導入したので動作確認を行います。以下のコマンドでMeCabが実行できます。

mecab

正しく実行されると入力モードになりますので、何かを入力し、改行してみましょう。改行で形態素解析が行われ、結果が表示されます。

f:id:kasuke18:20180325214534p:plain
図1. MeCabコマンドを実行

新語対応の辞書(mecab-ipadic-NEologd)を使う

前述のとおり、標準の辞書は古いので新語に対応していません。新語に対応した辞書が必要で、その辞書の一つにmecab-ipadic-NEologdというものがあります。mecab-ipadic-NEologdははてなキーワードのダンプデータなどをもとに毎週月曜日と木曜日に更新されます。はてなキーワードの単語の豊富さを考えると、業界用語などの特化した単語を除き、基本的にはmecab-ipadic-NEologdで事足りるでしょう。

mecab-ipadic-NEologdの導入

GitHubのREADMEに丁寧に手順が記載されています。さらに英語だけでなく、日本語で書かれたREADMEも用意されているので、至れり尽くせりです。 以下にコマンドのみ記載しておきます。

sudo apt install git make curl xz-utils file
sudo sed -i -e 's%/lib/mecab/dic%/share/mecab/dic%' /usr/bin/mecab-config
git clone --depth 1 https://github.com/neologd/mecab-ipadic-neologd.git
./bin/install-mecab-ipadic-neologd -n -a

導入したので動作確認を行います。以下のようにMeCabコマンドの-dオプションを使用することでmecab-ipadic-NEologdを辞書とした形態素解析を実行できます。

mecab -d /usr/share/mecab/dic/mecab-ipadic-neologd

正しく実行されると入力モードになりますので、何かを入力し、改行してみましょう。改行で形態素解析が行われ、結果が表示されます。

f:id:kasuke18:20180325215344p:plain
図2. mecab-ipadic-NEologdを使ったMeCabコマンドの実行

MeCabPHPから使用する

上記の手順でMeCabを用いた形態素解析が可能になりましたが、PHPなどの各種スクリプト言語からの使用するには面倒です。そこで各種スクリプト言語向けにバインディングされたものがありますので、それを利用します。今回はPHPを使用しますが、公式には用意されていないので、このphp-mecabを利用します。
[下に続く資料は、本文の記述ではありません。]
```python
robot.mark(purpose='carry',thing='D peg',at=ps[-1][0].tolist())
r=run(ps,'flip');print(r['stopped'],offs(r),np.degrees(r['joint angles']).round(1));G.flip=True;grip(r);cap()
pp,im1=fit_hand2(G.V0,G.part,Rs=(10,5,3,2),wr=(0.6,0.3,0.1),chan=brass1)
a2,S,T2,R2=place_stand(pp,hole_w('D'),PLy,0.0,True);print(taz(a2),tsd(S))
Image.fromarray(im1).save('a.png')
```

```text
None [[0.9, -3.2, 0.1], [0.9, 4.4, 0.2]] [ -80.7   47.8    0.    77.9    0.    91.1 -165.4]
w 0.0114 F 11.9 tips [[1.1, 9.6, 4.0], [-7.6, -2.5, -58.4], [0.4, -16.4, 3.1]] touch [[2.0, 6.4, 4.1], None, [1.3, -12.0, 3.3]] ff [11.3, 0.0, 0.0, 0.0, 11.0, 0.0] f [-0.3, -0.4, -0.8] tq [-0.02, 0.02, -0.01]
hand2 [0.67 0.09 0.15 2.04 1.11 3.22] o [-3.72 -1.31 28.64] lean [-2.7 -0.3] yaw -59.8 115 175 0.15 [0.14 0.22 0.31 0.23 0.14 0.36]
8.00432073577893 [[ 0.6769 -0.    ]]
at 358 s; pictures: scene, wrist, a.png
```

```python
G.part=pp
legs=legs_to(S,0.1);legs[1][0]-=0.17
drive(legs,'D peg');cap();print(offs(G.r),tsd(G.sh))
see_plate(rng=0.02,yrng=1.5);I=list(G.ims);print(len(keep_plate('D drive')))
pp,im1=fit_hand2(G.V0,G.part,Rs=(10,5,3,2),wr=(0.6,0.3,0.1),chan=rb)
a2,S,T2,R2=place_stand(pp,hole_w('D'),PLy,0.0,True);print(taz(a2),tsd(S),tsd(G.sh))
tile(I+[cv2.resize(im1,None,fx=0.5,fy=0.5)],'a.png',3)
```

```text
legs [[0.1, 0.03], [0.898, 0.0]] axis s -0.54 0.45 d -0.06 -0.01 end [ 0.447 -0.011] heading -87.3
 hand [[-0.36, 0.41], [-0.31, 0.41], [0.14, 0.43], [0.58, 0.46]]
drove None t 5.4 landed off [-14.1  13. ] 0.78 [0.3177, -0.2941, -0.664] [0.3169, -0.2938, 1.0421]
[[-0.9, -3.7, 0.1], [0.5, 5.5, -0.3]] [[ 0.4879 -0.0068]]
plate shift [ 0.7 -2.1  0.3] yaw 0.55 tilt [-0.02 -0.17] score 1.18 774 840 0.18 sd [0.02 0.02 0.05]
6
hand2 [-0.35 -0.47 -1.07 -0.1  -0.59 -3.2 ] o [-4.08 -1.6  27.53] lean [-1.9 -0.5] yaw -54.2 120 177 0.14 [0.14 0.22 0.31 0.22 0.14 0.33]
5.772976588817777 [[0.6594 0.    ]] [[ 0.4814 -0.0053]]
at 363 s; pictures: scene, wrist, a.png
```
php-mecab導入のため、以下のコマンドを実行しましょう。

cd /usr/local/src/
git clone https://github.com/rsky/php-mecab.git
cd php-mecab/mecab
phpize
./configure --with-php-config=/usr/bin/php-config --with-mecab=/usr/bin/mecab-config
make
make test
make install

導入後、PHPで使用するためにextentionファイルを作成します。

echo 'extention=mecab.so' > /etc/php/7.0/cli/php.d/mecab.ini

これでPHPからMeCabを使用するための準備が整いました。サンプルコードを以下に示しますので実際に動かしてみましょう。

<?php
dl('mecab.so');
$option = array('-d', '/usr/share/mecab/dic/mecab-ipadic-neologd');
$t = new \MeCab\Tagger($option);
$str = 'すもももももももものうちにももはいくつあるでしょう';

echo $t->parse($str);

エラーなく実行できると以下のような結果が得られます。

f:id:kasuke18:20180325215402p:plain
図3. mecab-phpを用いたサンプルコードの実行

おわりに

この記事ではWindowsMeCabを入れてPHPで動かすまでの手順を紹介しました。私が試してみたときはphp-mecabを入れるときに詰まりましたが、MeCab本体を入れるところまでは全く詰まらずに進められました。PHPなどで使うことを考えず気軽に形態素解析を行うという点では、MeCabはちょうどいいのかなと感じました。